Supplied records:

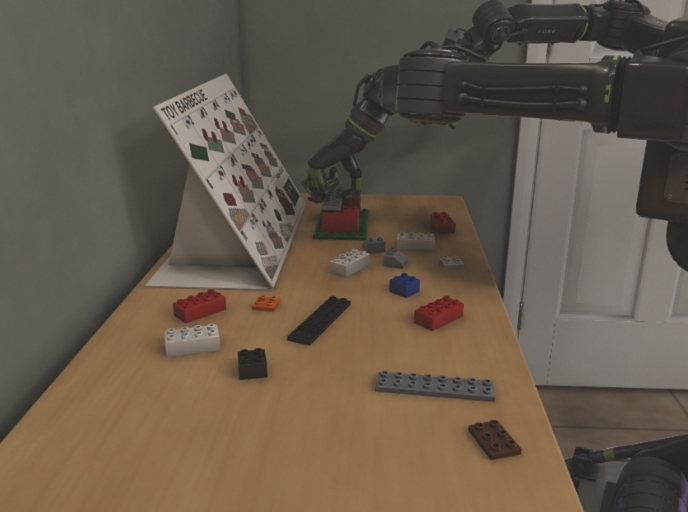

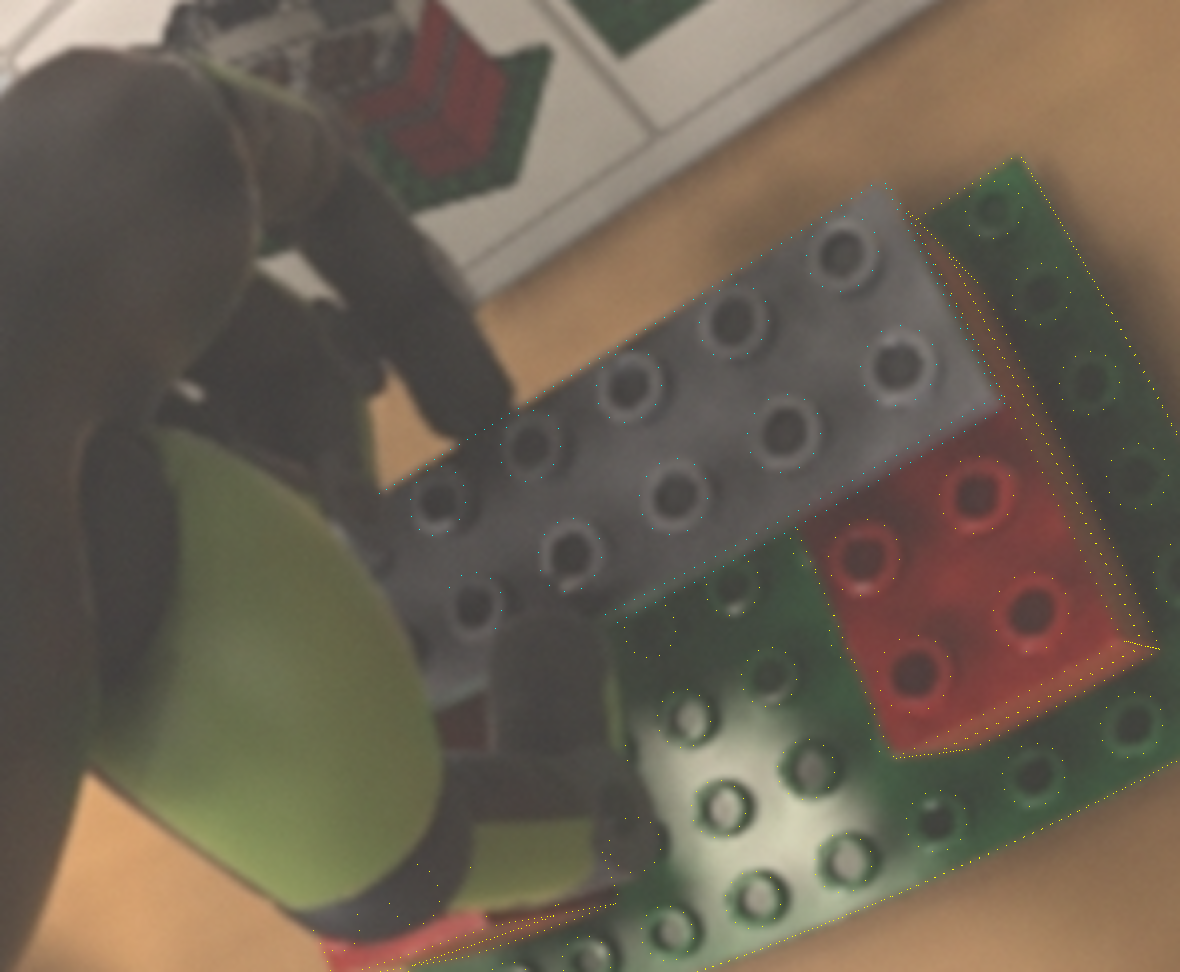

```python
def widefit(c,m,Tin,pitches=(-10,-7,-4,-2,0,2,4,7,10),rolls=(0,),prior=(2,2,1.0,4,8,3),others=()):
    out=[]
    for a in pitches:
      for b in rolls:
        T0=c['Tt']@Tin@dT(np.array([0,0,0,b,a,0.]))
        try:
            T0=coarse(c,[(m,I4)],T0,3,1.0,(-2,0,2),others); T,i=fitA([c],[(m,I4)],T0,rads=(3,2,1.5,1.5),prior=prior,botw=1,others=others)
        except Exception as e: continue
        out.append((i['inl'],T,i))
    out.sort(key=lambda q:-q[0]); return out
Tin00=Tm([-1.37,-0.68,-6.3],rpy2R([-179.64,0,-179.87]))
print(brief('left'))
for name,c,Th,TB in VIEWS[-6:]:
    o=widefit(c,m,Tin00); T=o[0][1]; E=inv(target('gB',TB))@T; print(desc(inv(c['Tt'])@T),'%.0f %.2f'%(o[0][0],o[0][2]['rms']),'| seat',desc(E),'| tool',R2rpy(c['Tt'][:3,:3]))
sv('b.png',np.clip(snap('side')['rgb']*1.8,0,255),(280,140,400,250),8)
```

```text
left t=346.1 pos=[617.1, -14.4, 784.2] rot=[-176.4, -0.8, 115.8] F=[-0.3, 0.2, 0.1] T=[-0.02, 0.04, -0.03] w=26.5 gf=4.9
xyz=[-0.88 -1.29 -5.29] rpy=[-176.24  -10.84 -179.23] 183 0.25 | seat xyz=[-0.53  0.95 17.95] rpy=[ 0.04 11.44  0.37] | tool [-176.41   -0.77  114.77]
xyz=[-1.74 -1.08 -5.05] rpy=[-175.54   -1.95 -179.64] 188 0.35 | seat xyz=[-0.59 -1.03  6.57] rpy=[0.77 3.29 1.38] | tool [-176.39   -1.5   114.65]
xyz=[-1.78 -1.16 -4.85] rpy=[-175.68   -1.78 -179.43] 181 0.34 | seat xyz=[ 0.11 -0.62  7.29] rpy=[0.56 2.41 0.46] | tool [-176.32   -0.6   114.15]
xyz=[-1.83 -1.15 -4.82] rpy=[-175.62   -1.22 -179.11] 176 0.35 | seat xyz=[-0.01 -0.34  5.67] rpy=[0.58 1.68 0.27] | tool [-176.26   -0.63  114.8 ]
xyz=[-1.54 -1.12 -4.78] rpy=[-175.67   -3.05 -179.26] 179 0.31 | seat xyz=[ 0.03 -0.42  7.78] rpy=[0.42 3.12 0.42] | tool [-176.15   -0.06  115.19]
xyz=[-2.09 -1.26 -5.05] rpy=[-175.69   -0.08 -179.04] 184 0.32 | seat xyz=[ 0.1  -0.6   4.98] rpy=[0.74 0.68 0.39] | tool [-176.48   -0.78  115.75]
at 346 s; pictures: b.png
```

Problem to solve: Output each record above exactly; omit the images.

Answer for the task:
```python
def widefit(c,m,Tin,pitches=(-10,-7,-4,-2,0,2,4,7,10),rolls=(0,),prior=(2,2,1.0,4,8,3),others=()):
    out=[]
    for a in pitches:
      for b in rolls:
        T0=c['Tt']@Tin@dT(np.array([0,0,0,b,a,0.]))
        try:
            T0=coarse(c,[(m,I4)],T0,3,1.0,(-2,0,2),others); T,i=fitA([c],[(m,I4)],T0,rads=(3,2,1.5,1.5),prior=prior,botw=1,others=others)
        except Exception as e: continue
        out.append((i['inl'],T,i))
    out.sort(key=lambda q:-q[0]); return out
Tin00=Tm([-1.37,-0.68,-6.3],rpy2R([-179.64,0,-179.87]))
print(brief('left'))
for name,c,Th,TB in VIEWS[-6:]:
    o=widefit(c,m,Tin00); T=o[0][1]; E=inv(target('gB',TB))@T; print(desc(inv(c['Tt'])@T),'%.0f %.2f'%(o[0][0],o[0][2]['rms']),'| seat',desc(E),'| tool',R2rpy(c['Tt'][:3,:3]))
sv('b.png',np.clip(snap('side')['rgb']*1.8,0,255),(280,140,400,250),8)
```

```text
left t=346.1 pos=[617.1, -14.4, 784.2] rot=[-176.4, -0.8, 115.8] F=[-0.3, 0.2, 0.1] T=[-0.02, 0.04, -0.03] w=26.5 gf=4.9
xyz=[-0.88 -1.29 -5.29] rpy=[-176.24  -10.84 -179.23] 183 0.25 | seat xyz=[-0.53  0.95 17.95] rpy=[ 0.04 11.44  0.37] | tool [-176.41   -0.77  114.77]
xyz=[-1.74 -1.08 -5.05] rpy=[-175.54   -1.95 -179.64] 188 0.35 | seat xyz=[-0.59 -1.03  6.57] rpy=[0.77 3.29 1.38] | tool [-176.39   -1.5   114.65]
xyz=[-1.78 -1.16 -4.85] rpy=[-175.68   -1.78 -179.43] 181 0.34 | seat xyz=[ 0.11 -0.62  7.29] rpy=[0.56 2.41 0.46] | tool [-176.32   -0.6   114.15]
xyz=[-1.83 -1.15 -4.82] rpy=[-175.62   -1.22 -179.11] 176 0.35 | seat xyz=[-0.01 -0.34  5.67] rpy=[0.58 1.68 0.27] | tool [-176.26   -0.63  114.8 ]
xyz=[-1.54 -1.12 -4.78] rpy=[-175.67   -3.05 -179.26] 179 0.31 | seat xyz=[ 0.03 -0.42  7.78] rpy=[0.42 3.12 0.42] | tool [-176.15   -0.06  115.19]
xyz=[-2.09 -1.26 -5.05] rpy=[-175.69   -0.08 -179.04] 184 0.32 | seat xyz=[ 0.1  -0.6   4.98] rpy=[0.74 0.68 0.39] | tool [-176.48   -0.78  115.75]
at 346 s; pictures: b.png
```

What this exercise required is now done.